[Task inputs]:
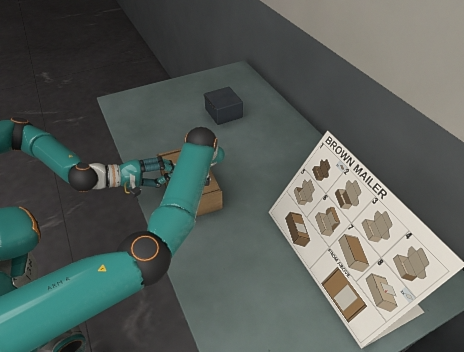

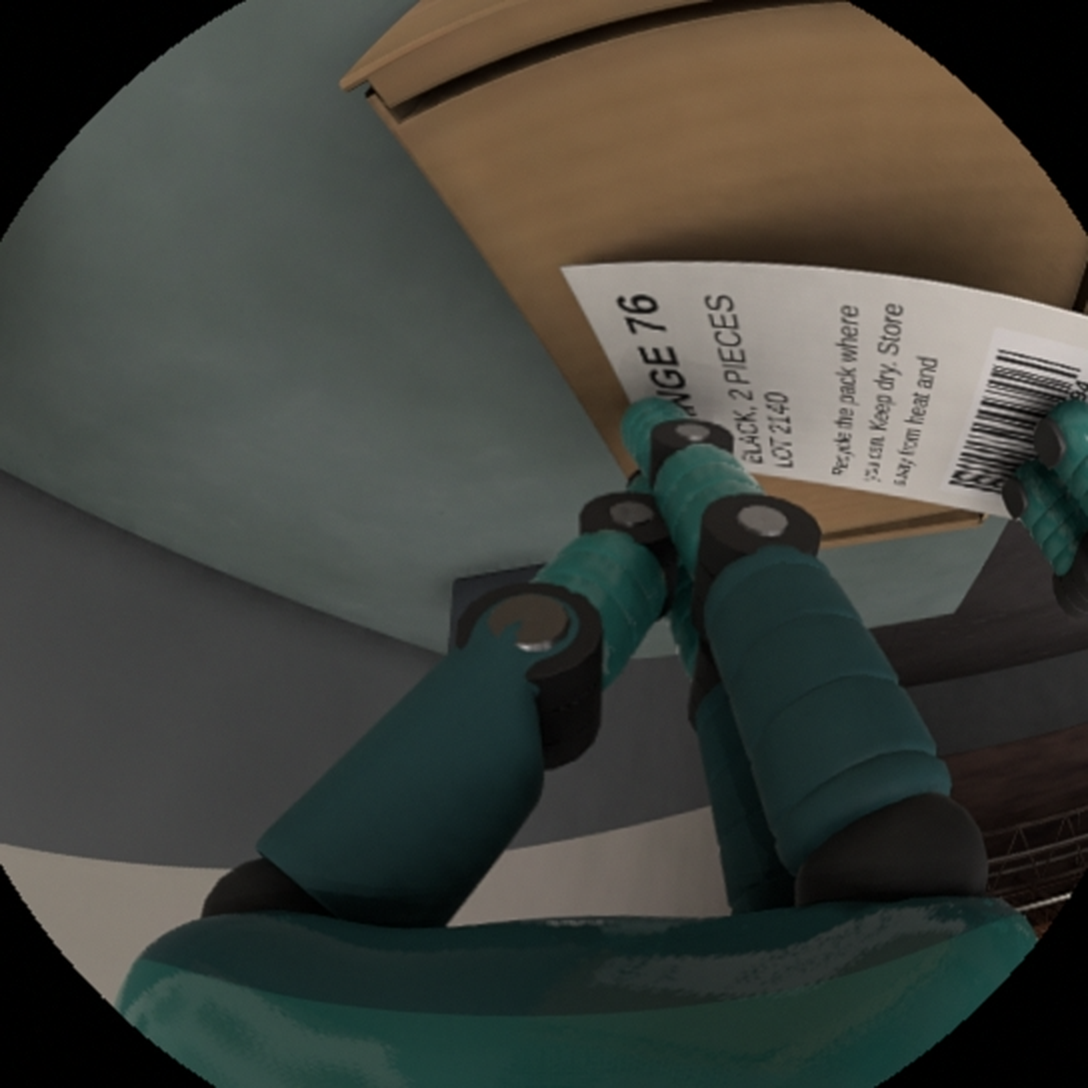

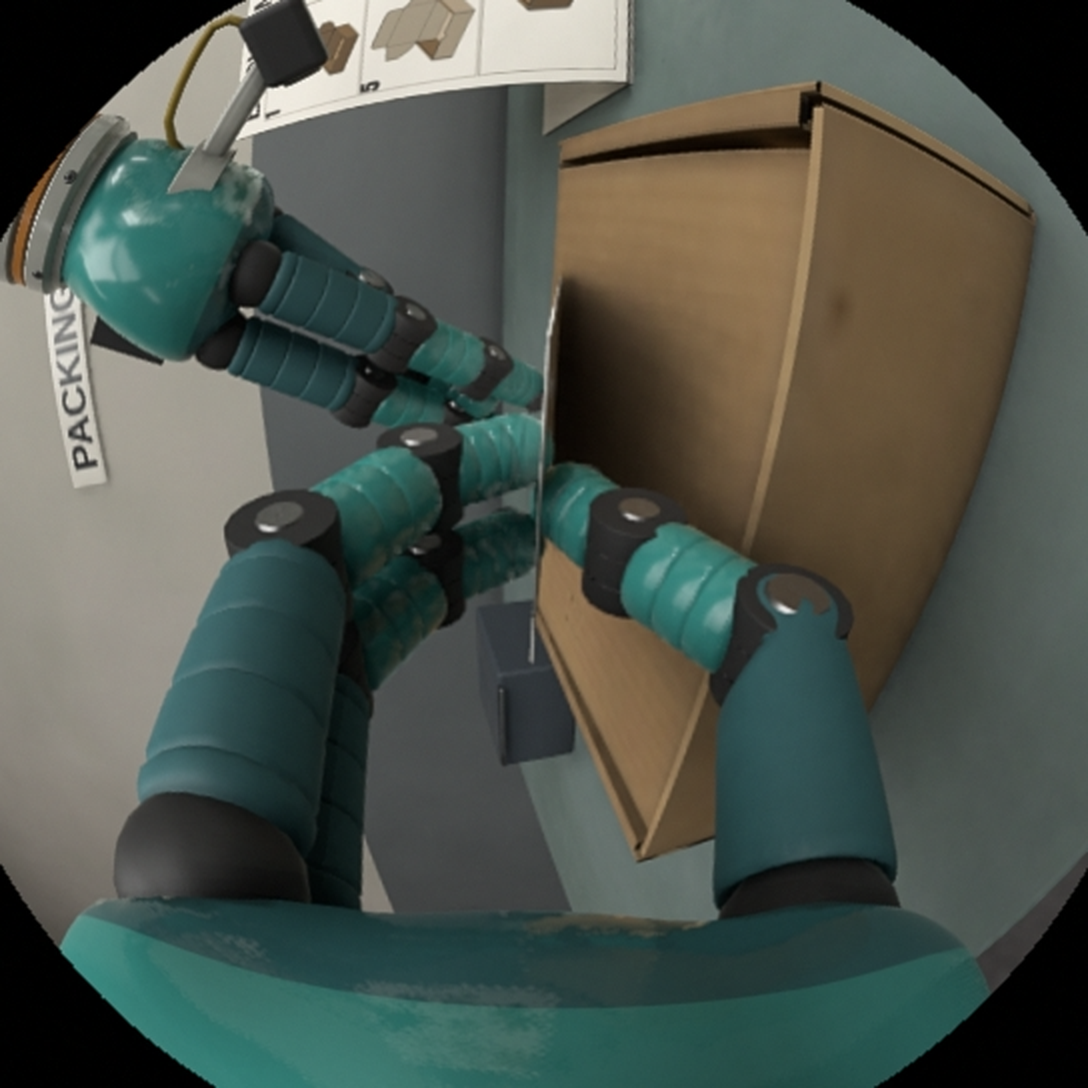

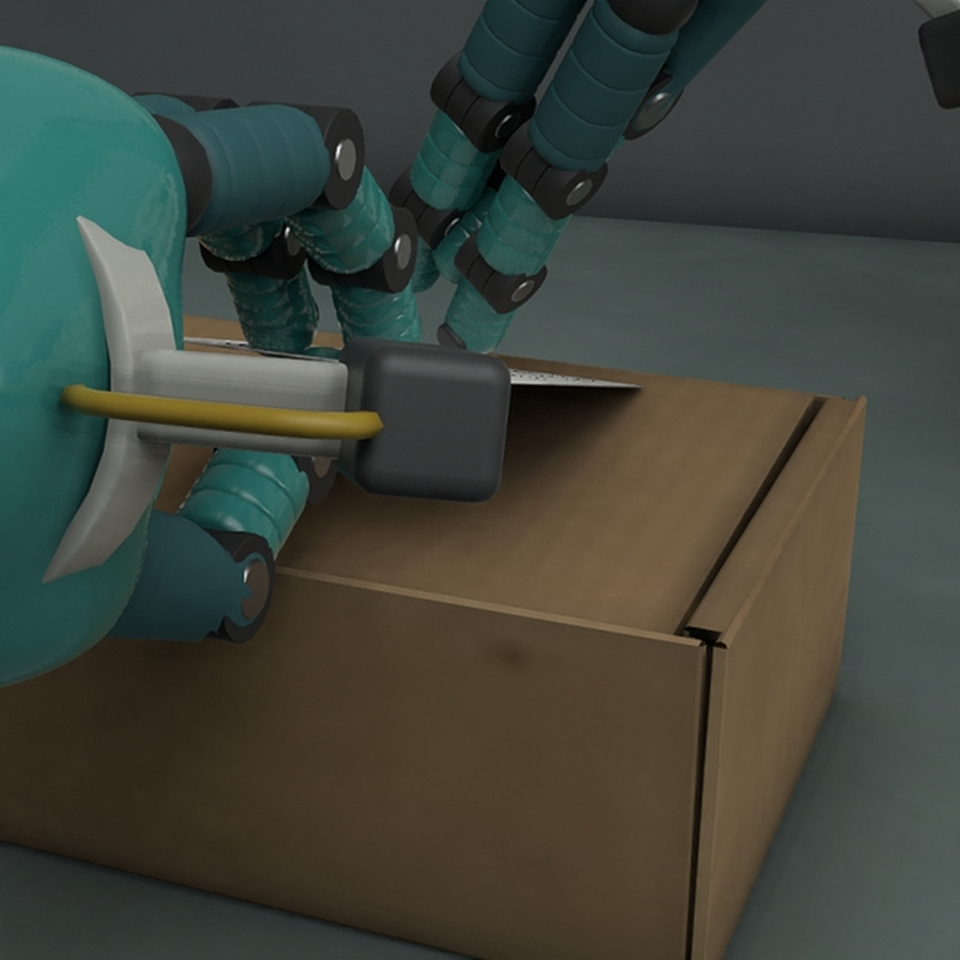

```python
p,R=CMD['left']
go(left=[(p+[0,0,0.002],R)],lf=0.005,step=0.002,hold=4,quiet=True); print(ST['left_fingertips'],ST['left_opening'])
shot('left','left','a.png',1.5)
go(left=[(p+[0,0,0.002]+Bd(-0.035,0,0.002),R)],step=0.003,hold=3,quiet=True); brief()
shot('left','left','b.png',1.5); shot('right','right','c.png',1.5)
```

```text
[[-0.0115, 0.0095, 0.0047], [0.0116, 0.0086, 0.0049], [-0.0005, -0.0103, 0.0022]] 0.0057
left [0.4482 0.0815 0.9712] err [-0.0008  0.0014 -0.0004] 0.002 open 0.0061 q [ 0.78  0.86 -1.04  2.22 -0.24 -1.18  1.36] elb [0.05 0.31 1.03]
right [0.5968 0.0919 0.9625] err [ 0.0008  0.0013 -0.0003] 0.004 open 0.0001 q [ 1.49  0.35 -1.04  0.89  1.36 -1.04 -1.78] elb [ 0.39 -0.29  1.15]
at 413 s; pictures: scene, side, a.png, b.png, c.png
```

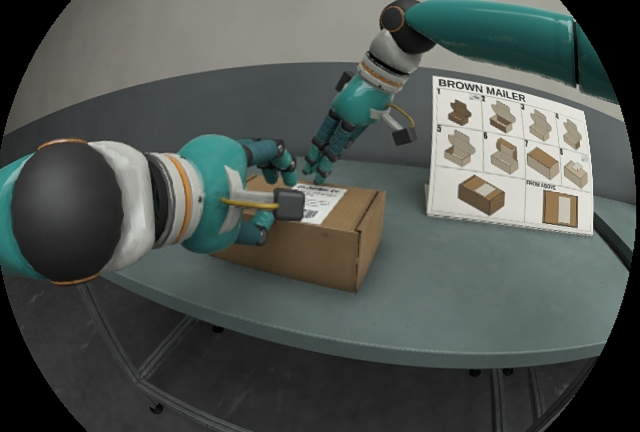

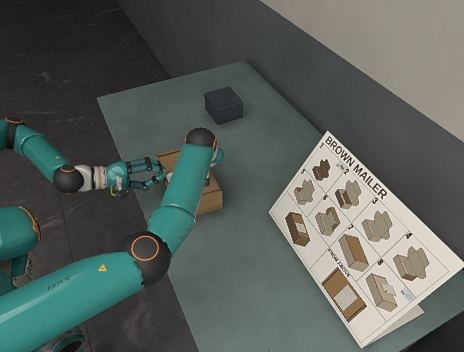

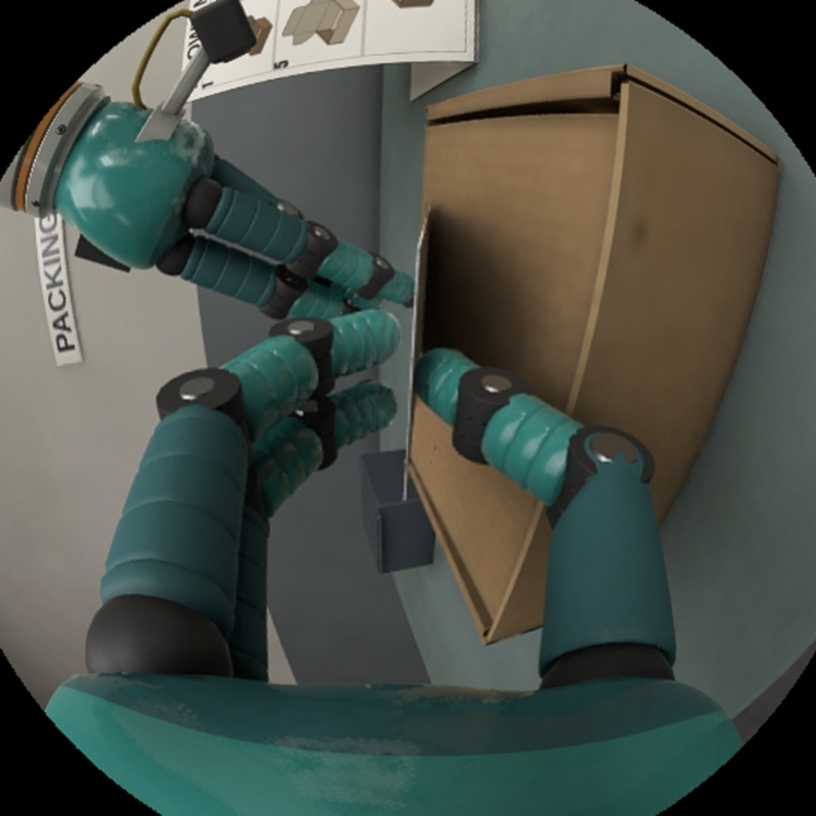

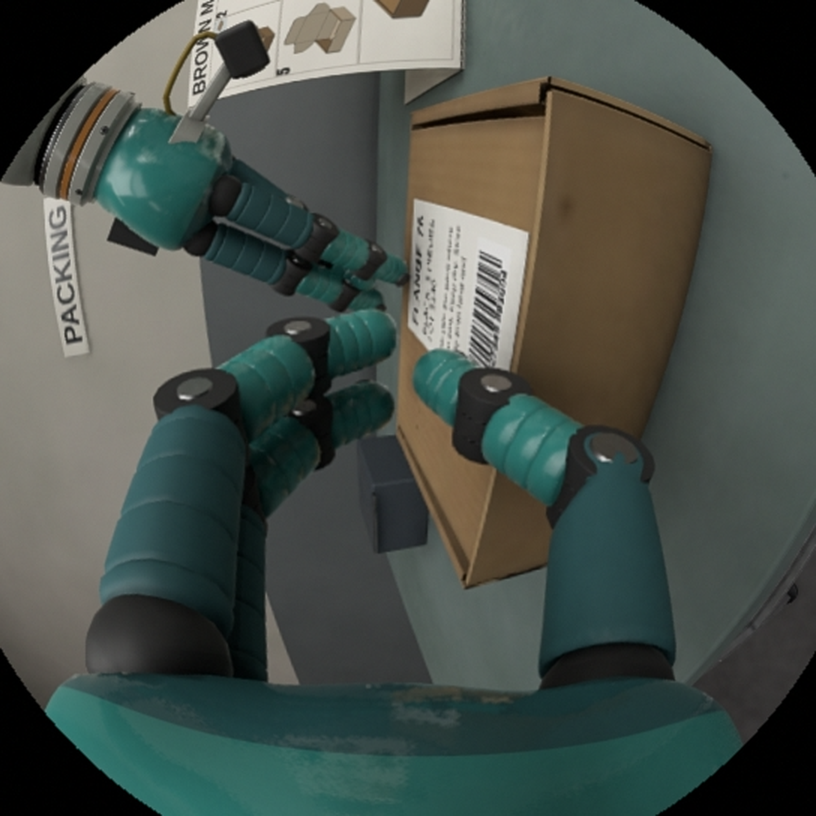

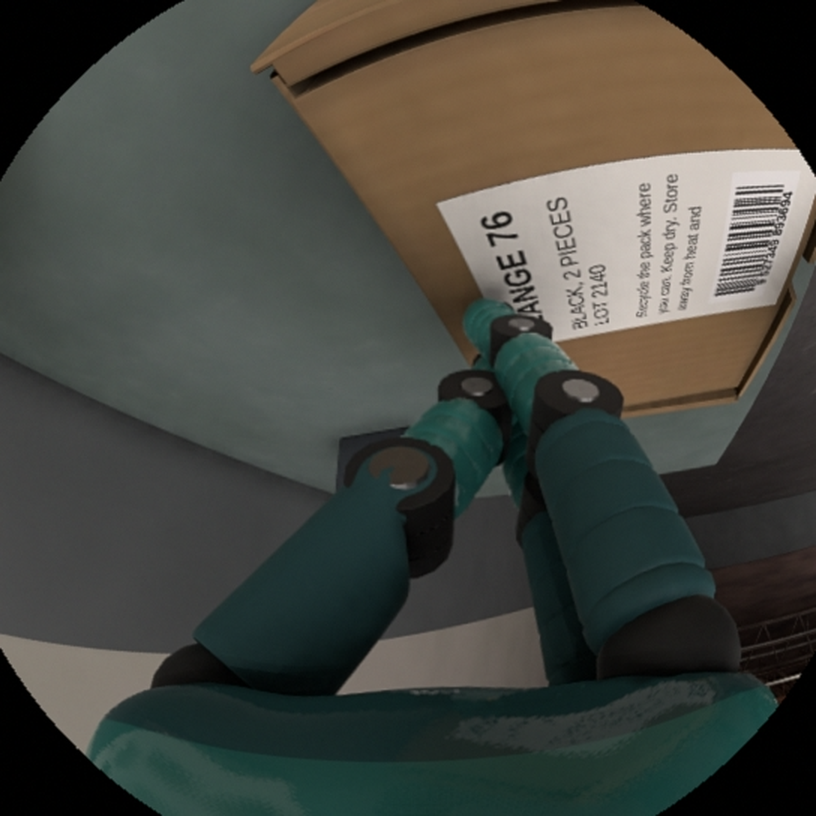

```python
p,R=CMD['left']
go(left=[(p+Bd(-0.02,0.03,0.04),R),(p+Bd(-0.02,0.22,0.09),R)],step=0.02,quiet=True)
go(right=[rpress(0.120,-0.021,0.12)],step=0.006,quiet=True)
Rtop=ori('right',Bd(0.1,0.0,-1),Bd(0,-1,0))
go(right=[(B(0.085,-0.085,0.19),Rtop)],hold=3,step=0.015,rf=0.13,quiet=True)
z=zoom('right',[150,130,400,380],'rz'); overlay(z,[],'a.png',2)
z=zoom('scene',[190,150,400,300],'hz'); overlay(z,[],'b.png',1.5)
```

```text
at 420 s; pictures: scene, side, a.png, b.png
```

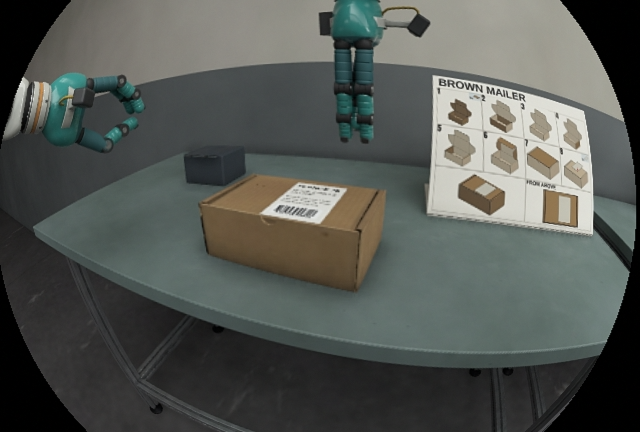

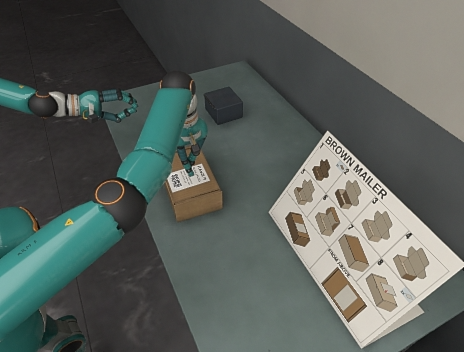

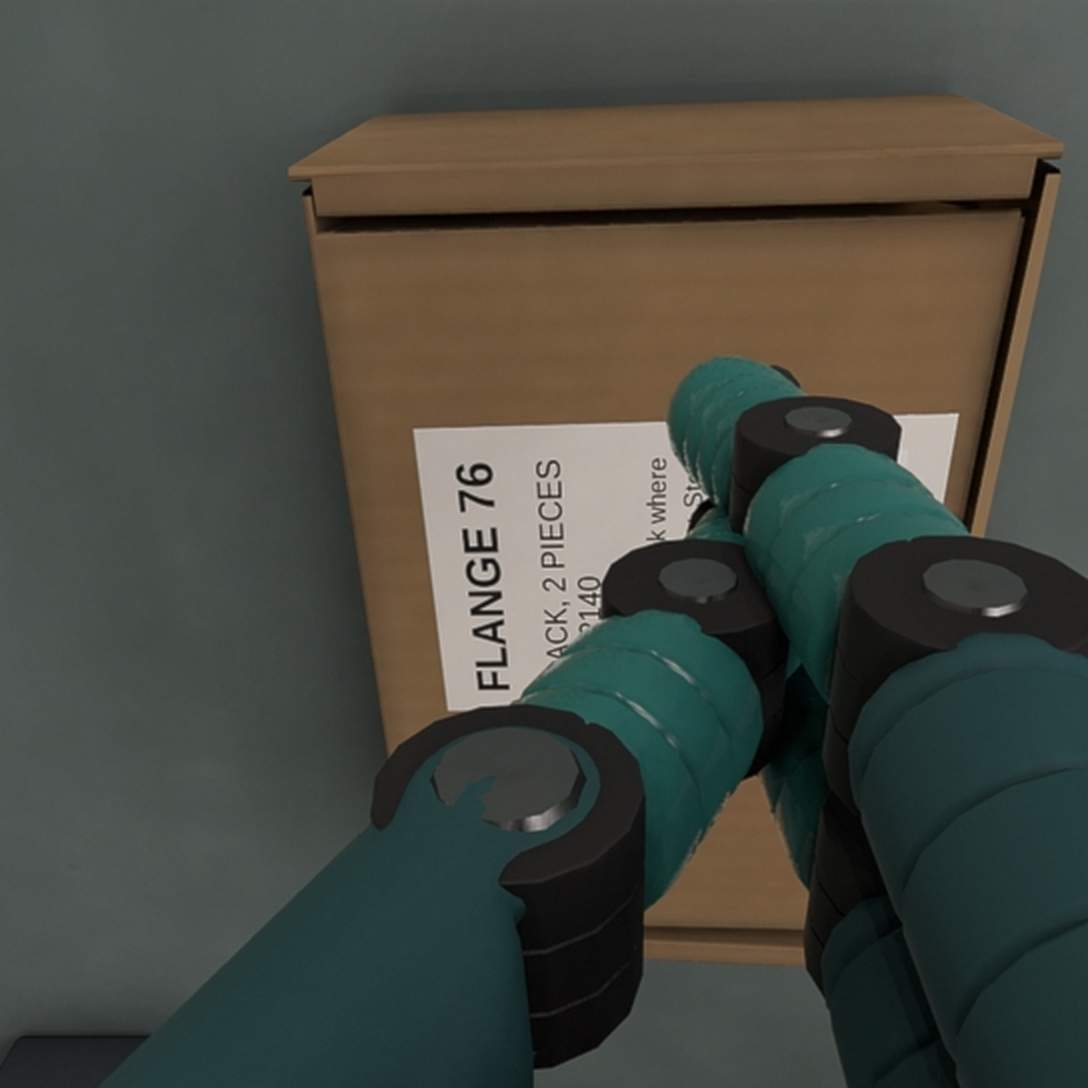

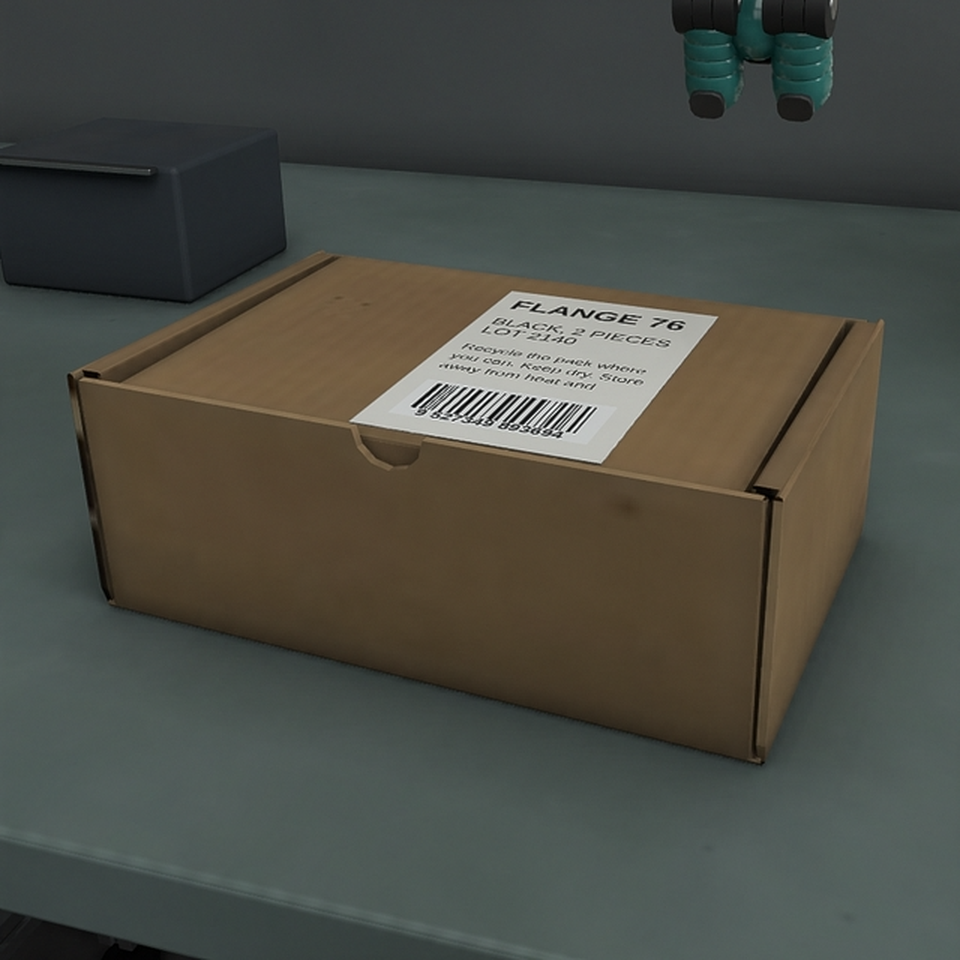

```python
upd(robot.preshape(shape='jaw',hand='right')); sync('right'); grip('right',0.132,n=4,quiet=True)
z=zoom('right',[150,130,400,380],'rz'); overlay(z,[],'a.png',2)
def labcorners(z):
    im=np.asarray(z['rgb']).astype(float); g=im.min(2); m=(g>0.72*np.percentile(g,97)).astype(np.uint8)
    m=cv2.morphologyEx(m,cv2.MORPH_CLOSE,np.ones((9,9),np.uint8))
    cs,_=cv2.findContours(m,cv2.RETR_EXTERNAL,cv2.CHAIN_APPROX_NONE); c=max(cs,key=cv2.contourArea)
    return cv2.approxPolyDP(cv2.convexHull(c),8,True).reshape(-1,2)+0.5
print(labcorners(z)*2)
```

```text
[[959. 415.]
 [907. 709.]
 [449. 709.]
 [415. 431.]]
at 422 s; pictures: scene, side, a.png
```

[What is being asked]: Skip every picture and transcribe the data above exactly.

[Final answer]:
```python
p,R=CMD['left']
go(left=[(p+[0,0,0.002],R)],lf=0.005,step=0.002,hold=4,quiet=True); print(ST['left_fingertips'],ST['left_opening'])
shot('left','left','a.png',1.5)
go(left=[(p+[0,0,0.002]+Bd(-0.035,0,0.002),R)],step=0.003,hold=3,quiet=True); brief()
shot('left','left','b.png',1.5); shot('right','right','c.png',1.5)
```

```text
[[-0.0115, 0.0095, 0.0047], [0.0116, 0.0086, 0.0049], [-0.0005, -0.0103, 0.0022]] 0.0057
left [0.4482 0.0815 0.9712] err [-0.0008  0.0014 -0.0004] 0.002 open 0.0061 q [ 0.78  0.86 -1.04  2.22 -0.24 -1.18  1.36] elb [0.05 0.31 1.03]
right [0.5968 0.0919 0.9625] err [ 0.0008  0.0013 -0.0003] 0.004 open 0.0001 q [ 1.49  0.35 -1.04  0.89  1.36 -1.04 -1.78] elb [ 0.39 -0.29  1.15]
at 413 s; pictures: scene, side, a.png, b.png, c.png
```






```python
p,R=CMD['left']
go(left=[(p+Bd(-0.02,0.03,0.04),R),(p+Bd(-0.02,0.22,0.09),R)],step=0.02,quiet=True)
go(right=[rpress(0.120,-0.021,0.12)],step=0.006,quiet=True)
Rtop=ori('right',Bd(0.1,0.0,-1),Bd(0,-1,0))
go(right=[(B(0.085,-0.085,0.19),Rtop)],hold=3,step=0.015,rf=0.13,quiet=True)
z=zoom('right',[150,130,400,380],'rz'); overlay(z,[],'a.png',2)
z=zoom('scene',[190,150,400,300],'hz'); overlay(z,[],'b.png',1.5)
```

```text
at 420 s; pictures: scene, side, a.png, b.png
```





```python
upd(robot.preshape(shape='jaw',hand='right')); sync('right'); grip('right',0.132,n=4,quiet=True)
z=zoom('right',[150,130,400,380],'rz'); overlay(z,[],'a.png',2)
def labcorners(z):
    im=np.asarray(z['rgb']).astype(float); g=im.min(2); m=(g>0.72*np.percentile(g,97)).astype(np.uint8)
    m=cv2.morphologyEx(m,cv2.MORPH_CLOSE,np.ones((9,9),np.uint8))
    cs,_=cv2.findContours(m,cv2.RETR_EXTERNAL,cv2.CHAIN_APPROX_NONE); c=max(cs,key=cv2.contourArea)
    return cv2.approxPolyDP(cv2.convexHull(c),8,True).reshape(-1,2)+0.5
print(labcorners(z)*2)
```

```text
[[959. 415.]
 [907. 709.]
 [449. 709.]
 [415. 431.]]
at 422 s; pictures: scene, side, a.png
```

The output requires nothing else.